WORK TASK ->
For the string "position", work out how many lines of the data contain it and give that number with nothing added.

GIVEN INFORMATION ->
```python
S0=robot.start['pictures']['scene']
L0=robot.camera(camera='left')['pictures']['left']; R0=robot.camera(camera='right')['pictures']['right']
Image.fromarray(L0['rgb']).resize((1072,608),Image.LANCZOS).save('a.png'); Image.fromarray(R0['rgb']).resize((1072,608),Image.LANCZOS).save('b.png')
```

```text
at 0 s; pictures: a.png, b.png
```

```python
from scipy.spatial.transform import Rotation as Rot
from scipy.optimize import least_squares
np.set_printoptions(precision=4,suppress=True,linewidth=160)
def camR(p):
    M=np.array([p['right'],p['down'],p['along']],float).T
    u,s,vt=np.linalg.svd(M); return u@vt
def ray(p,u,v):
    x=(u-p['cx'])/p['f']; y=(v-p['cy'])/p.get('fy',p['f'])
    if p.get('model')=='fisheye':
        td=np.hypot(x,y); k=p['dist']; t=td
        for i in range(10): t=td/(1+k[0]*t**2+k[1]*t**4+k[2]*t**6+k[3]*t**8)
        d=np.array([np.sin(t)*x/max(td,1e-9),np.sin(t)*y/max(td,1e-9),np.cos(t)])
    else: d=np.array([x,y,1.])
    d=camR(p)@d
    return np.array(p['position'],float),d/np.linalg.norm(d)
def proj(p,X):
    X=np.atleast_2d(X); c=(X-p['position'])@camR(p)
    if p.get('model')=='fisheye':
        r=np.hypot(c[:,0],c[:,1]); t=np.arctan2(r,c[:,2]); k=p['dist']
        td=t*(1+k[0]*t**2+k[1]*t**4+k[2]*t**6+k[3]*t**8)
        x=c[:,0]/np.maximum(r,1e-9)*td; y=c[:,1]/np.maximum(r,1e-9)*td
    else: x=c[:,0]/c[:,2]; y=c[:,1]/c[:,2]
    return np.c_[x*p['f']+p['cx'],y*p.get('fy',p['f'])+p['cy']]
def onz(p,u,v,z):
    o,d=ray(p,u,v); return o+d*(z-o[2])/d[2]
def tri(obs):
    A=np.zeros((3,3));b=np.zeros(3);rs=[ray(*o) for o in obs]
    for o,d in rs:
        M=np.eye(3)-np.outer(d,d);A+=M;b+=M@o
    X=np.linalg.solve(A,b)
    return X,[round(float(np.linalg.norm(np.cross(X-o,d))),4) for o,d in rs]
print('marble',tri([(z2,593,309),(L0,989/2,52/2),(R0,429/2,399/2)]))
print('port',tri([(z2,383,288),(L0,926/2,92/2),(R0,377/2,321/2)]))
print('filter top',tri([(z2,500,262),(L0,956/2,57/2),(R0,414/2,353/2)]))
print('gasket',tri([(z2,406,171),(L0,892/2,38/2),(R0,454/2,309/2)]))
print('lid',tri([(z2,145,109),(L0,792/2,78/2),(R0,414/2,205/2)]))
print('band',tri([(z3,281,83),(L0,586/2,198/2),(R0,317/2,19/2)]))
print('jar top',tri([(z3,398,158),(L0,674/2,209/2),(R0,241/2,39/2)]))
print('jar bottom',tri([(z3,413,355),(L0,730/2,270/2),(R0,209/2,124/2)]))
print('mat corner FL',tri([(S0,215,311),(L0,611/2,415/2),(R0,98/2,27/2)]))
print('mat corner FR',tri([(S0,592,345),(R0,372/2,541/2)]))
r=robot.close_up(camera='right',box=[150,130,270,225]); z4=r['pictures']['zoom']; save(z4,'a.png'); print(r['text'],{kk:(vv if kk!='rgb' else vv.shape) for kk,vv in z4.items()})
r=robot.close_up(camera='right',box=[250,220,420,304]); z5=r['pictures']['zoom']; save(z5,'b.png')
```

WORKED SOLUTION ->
2